Sejarah “Orang Batak Makan Orang”
Mari kita telusuri mengapa sampai kalimat tersebut tercetus! Tahukah kamu kalau ritual kanibalisme memang telah terjadi di kalangan orang Batak. Memang fakta ini masih menjadi kontroversi. Ada yang mengatakan itu benar namun tak sedikit pula yang menampik. Di pihak yang mengatakan itu benar, disebutkan bahwa ritual tersebut dahulu dijadikan sebagai ritual memperkuat jiwa (tondi, dalam bahasa Batak) oleh si pemakan daging manusia tersebut. Secara khusus, beberapa bagian tubuh yang dimakan adalah jantung, telapak tangan, telapak kaki dan juga darah. Bagian-bagian tubuh tersebut dianggap kaya akan tondi.
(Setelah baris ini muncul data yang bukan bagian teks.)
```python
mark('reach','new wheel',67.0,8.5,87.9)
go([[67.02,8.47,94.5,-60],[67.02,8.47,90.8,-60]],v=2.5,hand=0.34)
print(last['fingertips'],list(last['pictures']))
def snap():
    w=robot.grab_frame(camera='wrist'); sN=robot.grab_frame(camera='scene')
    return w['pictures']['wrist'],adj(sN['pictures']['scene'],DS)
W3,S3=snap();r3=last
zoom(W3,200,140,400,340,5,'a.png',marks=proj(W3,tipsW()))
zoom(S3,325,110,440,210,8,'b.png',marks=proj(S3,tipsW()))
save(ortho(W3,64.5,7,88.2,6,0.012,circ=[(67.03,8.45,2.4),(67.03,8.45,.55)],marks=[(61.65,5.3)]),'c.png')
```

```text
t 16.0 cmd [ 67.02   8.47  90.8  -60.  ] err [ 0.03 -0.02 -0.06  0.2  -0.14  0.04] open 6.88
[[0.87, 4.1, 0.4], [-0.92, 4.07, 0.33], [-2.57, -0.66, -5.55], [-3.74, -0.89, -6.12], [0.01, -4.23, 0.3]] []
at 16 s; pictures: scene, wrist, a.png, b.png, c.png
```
Dokumentasi akan ritual kanibalisme di suku Batak ini masuk dalam sebuah memoir, yang ditulis oleh Marco Polo saat datang ke bagian timur Sumatera di tahun 1292. Dia menyebutkan bahwa ada sebagian masyarakat pedalaman yang menjadi “pemakan manusia”. Dia memang tidak pernah melihat langsung ritual tersebut namun dia mendengar cerita tersebut. Kemudian, di tahun 1840 sampai 1841, seorang ahli Geografi asal Jerman bernama Franz Wilhelm Junghuhn serta rekan-rekan dokter pernah mengunjungi tanah Batak. Dia menceritakan bahwa ketika sampai di sebuah desa – dia disambut ramah. Akan tetapi, tuan rumah menawarkan daging manusia yakni dua tahanan yang disembelih. Akan tetapi, bisa jadi hal tersebut kadang-kadang hanya dibesar-besarkan dengan tujuan untuk menakuti orang-prang yang ingin menjajah daerah Batak.
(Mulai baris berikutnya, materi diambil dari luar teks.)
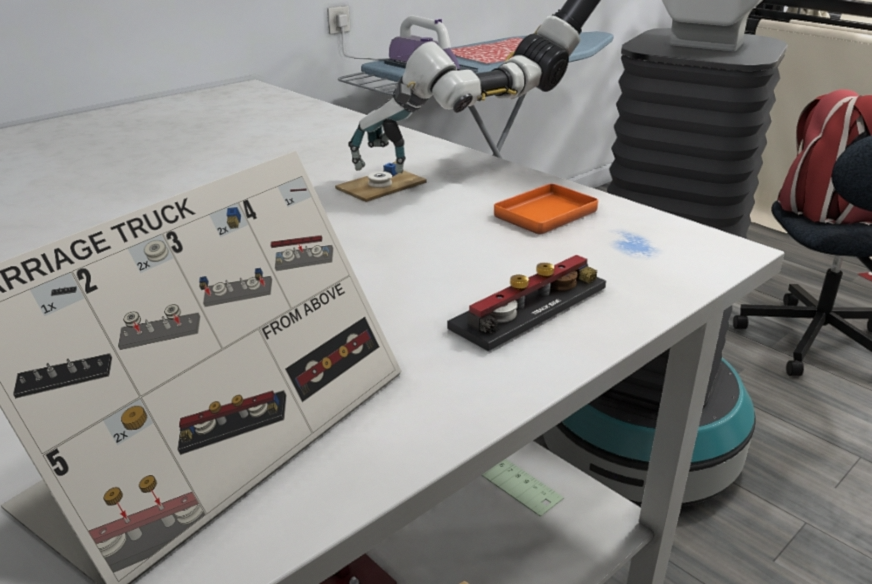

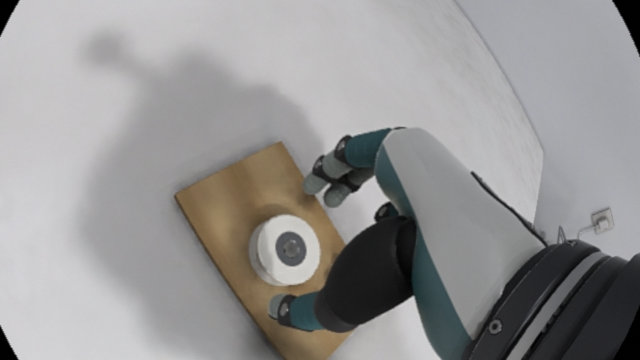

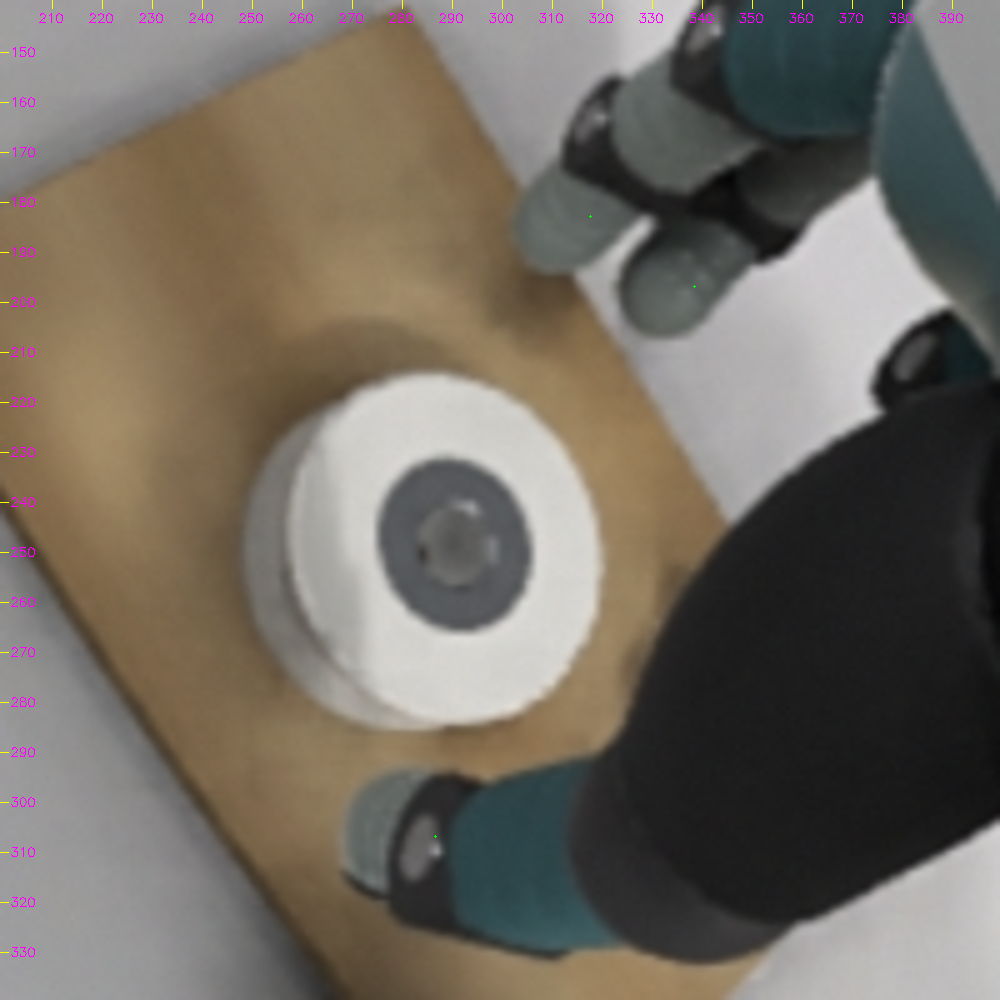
Nah, pada tahun 1840-an, kebenaran cerita tersebut sedikit diteguhkan oleh orang Eropa bernama Oscar von Kessell. Dia bisa dibilang sebagai salah satu orang Eropa pertama yang melakukan pengamatan terhadap ritual kanibalisme tersebut. Dalam deskripsinya dinyatakan bahwa kanibalisme yang dilakukan oleh orang Batak tersebut punya dasar hukum tertentu. Kanibalisme dilakukan ketika ada orang yang melakukan perbuatan jahat seperti mata-mata, pencuri, pezina atau pengkhianat.
Ritual tersebut menggunakan beberapa bumbu ketika memasak daging manusia tersebut, yaitu cabai merah, garam serta lemon. Bumbu-bumbu tersebut menandakan bahwa keluarga sang korban telah menerima keputusan masyarakat tersebut dan tidak berpikir untuk membalas dendam.
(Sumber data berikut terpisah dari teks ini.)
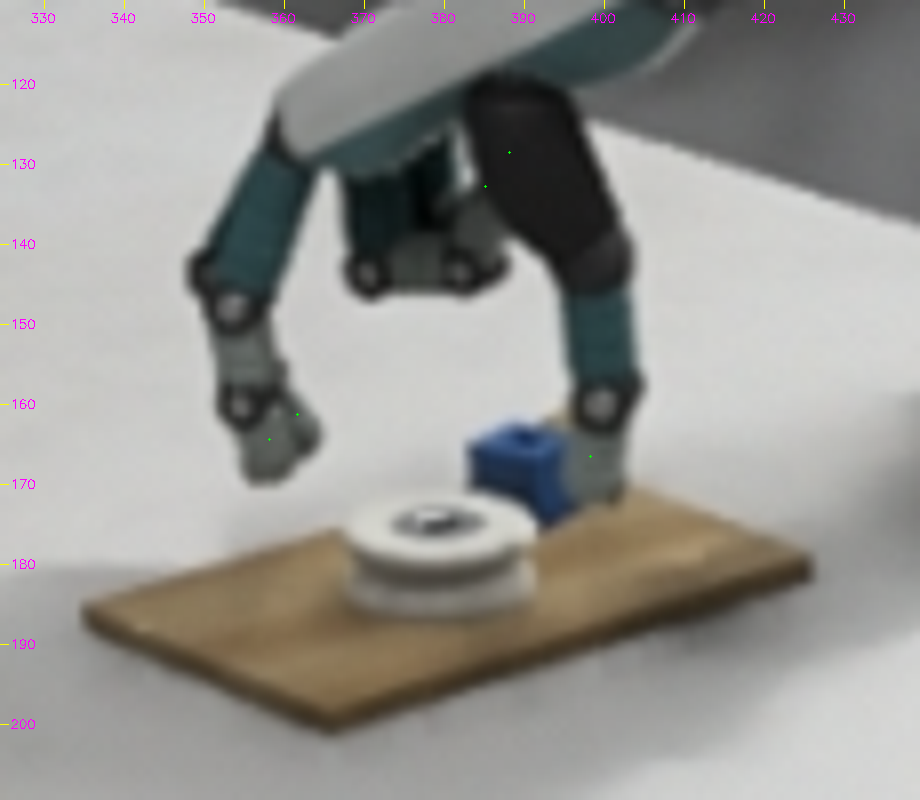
Catatan tersebut sejalah dengan catatan Ida Pfeiffer yang melakukan kunjungan ke daerah Batak pada Agustus 1852. Meski tak melihat langsung namun dia diberi tahu kalau tahanan perang akan dipenggal dan kemudian darahnya diambil serta diawetkan untuk dijadikan minuman ataupun puding. Kemudian, beberapa bagian tubuh seperti hidung, telinga dan telapak kaki menjadi hidangan eksklusif bagi raja. Sementara itu, bagian tubuh lainnya seperti hati, jantung, daging kepala serta telapak tangan diolah menjadi sajian khas. Sementara daging lainnya dijadikan panggangan yang dimakan bersama garam. Oh iya, perempuan tidak diperbolehkan ambil bagian dalam acara makan malam publik besar tersebut.
Cerita Mengenai Memakan Manusia
Ada cerita di tahun 1834, ada dua missionaris Kristen asal Boston yaitu Munson dan Lyman yang ingin menyebarkan agama Kristen. Namun, naas dua missionaris tersebut malah disergap dan disembelih. Akan tetapi, di masa Op. Nomenssen, yang kemudian menjadi salah satu tokoh dari luar yang terkenal di Batak, Kekristenan menyebar dan mengubah perilaku sebagian besar orang Batak. Turut berperan keturunan dari Raja Panggalamei Lumbantobing yang menjadi penyokong penyebaran Kekristenan tersebut. Ya, di tahun 1890-an, kolonialisme Belanda turut menjadi faktor pengubah kebiasaan tersebut. Awal abad ke-20, kanibalisme menjadi jarang di tanah Batak dan bahkan hampir tak ada lagi.
Wah, panjang juga sejarah “orang Batak makan orang”, ya! Sekarang sudah tahu, kan, alasan mengapa ada kalimat yang cukup tak mengenakkan tersebut?